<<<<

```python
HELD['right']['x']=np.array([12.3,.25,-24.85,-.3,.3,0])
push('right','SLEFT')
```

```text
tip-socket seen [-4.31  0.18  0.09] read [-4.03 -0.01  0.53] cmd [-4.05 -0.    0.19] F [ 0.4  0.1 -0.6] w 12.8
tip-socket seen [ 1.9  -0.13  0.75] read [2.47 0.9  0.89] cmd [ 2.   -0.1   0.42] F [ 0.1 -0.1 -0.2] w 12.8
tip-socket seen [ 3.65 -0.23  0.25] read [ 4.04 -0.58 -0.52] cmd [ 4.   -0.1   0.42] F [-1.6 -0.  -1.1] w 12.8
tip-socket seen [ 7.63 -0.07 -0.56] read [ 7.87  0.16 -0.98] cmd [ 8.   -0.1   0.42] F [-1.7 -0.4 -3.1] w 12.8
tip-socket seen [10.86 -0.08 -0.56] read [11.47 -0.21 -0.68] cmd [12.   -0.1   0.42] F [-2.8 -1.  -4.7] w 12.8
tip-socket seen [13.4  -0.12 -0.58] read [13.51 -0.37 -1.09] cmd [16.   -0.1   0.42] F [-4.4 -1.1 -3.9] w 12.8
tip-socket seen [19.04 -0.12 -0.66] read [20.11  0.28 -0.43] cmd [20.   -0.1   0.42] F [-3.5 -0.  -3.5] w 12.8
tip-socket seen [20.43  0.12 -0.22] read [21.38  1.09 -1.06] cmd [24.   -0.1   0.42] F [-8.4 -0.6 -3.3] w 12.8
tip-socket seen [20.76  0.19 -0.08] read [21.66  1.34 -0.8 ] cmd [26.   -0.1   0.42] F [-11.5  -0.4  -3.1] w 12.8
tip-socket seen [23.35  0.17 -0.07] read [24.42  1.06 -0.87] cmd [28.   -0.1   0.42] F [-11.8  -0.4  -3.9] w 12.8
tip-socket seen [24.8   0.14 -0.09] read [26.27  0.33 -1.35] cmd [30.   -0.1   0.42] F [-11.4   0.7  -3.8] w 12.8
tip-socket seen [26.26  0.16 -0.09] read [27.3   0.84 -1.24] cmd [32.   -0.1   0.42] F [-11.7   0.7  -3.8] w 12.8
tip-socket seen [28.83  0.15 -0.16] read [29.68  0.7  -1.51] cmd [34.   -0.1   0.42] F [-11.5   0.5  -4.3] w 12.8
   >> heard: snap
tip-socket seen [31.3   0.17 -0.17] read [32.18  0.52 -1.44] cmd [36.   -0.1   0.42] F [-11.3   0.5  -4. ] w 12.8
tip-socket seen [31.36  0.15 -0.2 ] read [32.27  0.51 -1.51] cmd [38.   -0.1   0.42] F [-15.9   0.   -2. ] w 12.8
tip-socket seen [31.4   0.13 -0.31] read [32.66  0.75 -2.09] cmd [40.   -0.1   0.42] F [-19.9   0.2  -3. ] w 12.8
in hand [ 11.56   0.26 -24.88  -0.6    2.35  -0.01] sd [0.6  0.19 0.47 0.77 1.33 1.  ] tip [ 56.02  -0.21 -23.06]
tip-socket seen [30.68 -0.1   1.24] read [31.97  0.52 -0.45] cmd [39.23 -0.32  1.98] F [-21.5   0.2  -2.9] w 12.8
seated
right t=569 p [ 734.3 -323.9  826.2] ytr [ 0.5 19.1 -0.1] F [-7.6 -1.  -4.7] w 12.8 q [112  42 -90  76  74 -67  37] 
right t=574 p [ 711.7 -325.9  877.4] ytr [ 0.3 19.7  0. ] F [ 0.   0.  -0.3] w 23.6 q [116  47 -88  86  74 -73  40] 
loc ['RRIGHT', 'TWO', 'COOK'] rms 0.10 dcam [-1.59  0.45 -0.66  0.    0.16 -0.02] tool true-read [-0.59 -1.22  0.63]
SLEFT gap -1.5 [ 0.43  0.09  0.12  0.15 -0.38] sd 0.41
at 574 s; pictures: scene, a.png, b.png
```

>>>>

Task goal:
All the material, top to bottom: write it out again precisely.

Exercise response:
```python
HELD['right']['x']=np.array([12.3,.25,-24.85,-.3,.3,0])
push('right','SLEFT')
```

```text
tip-socket seen [-4.31  0.18  0.09] read [-4.03 -0.01  0.53] cmd [-4.05 -0.    0.19] F [ 0.4  0.1 -0.6] w 12.8
tip-socket seen [ 1.9  -0.13  0.75] read [2.47 0.9  0.89] cmd [ 2.   -0.1   0.42] F [ 0.1 -0.1 -0.2] w 12.8
tip-socket seen [ 3.65 -0.23  0.25] read [ 4.04 -0.58 -0.52] cmd [ 4.   -0.1   0.42] F [-1.6 -0.  -1.1] w 12.8
tip-socket seen [ 7.63 -0.07 -0.56] read [ 7.87  0.16 -0.98] cmd [ 8.   -0.1   0.42] F [-1.7 -0.4 -3.1] w 12.8
tip-socket seen [10.86 -0.08 -0.56] read [11.47 -0.21 -0.68] cmd [12.   -0.1   0.42] F [-2.8 -1.  -4.7] w 12.8
tip-socket seen [13.4  -0.12 -0.58] read [13.51 -0.37 -1.09] cmd [16.   -0.1   0.42] F [-4.4 -1.1 -3.9] w 12.8
tip-socket seen [19.04 -0.12 -0.66] read [20.11  0.28 -0.43] cmd [20.   -0.1   0.42] F [-3.5 -0.  -3.5] w 12.8
tip-socket seen [20.43  0.12 -0.22] read [21.38  1.09 -1.06] cmd [24.   -0.1   0.42] F [-8.4 -0.6 -3.3] w 12.8
tip-socket seen [20.76  0.19 -0.08] read [21.66  1.34 -0.8 ] cmd [26.   -0.1   0.42] F [-11.5  -0.4  -3.1] w 12.8
tip-socket seen [23.35  0.17 -0.07] read [24.42  1.06 -0.87] cmd [28.   -0.1   0.42] F [-11.8  -0.4  -3.9] w 12.8
tip-socket seen [24.8   0.14 -0.09] read [26.27  0.33 -1.35] cmd [30.   -0.1   0.42] F [-11.4   0.7  -3.8] w 12.8
tip-socket seen [26.26  0.16 -0.09] read [27.3   0.84 -1.24] cmd [32.   -0.1   0.42] F [-11.7   0.7  -3.8] w 12.8
tip-socket seen [28.83  0.15 -0.16] read [29.68  0.7  -1.51] cmd [34.   -0.1   0.42] F [-11.5   0.5  -4.3] w 12.8
   >> heard: snap
tip-socket seen [31.3   0.17 -0.17] read [32.18  0.52 -1.44] cmd [36.   -0.1   0.42] F [-11.3   0.5  -4. ] w 12.8
tip-socket seen [31.36  0.15 -0.2 ] read [32.27  0.51 -1.51] cmd [38.   -0.1   0.42] F [-15.9   0.   -2. ] w 12.8
tip-socket seen [31.4   0.13 -0.31] read [32.66  0.75 -2.09] cmd [40.   -0.1   0.42] F [-19.9   0.2  -3. ] w 12.8
in hand [ 11.56   0.26 -24.88  -0.6    2.35  -0.01] sd [0.6  0.19 0.47 0.77 1.33 1.  ] tip [ 56.02  -0.21 -23.06]
tip-socket seen [30.68 -0.1   1.24] read [31.97  0.52 -0.45] cmd [39.23 -0.32  1.98] F [-21.5   0.2  -2.9] w 12.8
seated
right t=569 p [ 734.3 -323.9  826.2] ytr [ 0.5 19.1 -0.1] F [-7.6 -1.  -4.7] w 12.8 q [112  42 -90  76  74 -67  37] 
right t=574 p [ 711.7 -325.9  877.4] ytr [ 0.3 19.7  0. ] F [ 0.   0.  -0.3] w 23.6 q [116  47 -88  86  74 -73  40] 
loc ['RRIGHT', 'TWO', 'COOK'] rms 0.10 dcam [-1.59  0.45 -0.66  0.    0.16 -0.02] tool true-read [-0.59 -1.22  0.63]
SLEFT gap -1.5 [ 0.43  0.09  0.12  0.15 -0.38] sd 0.41
at 574 s; pictures: scene, a.png, b.png
```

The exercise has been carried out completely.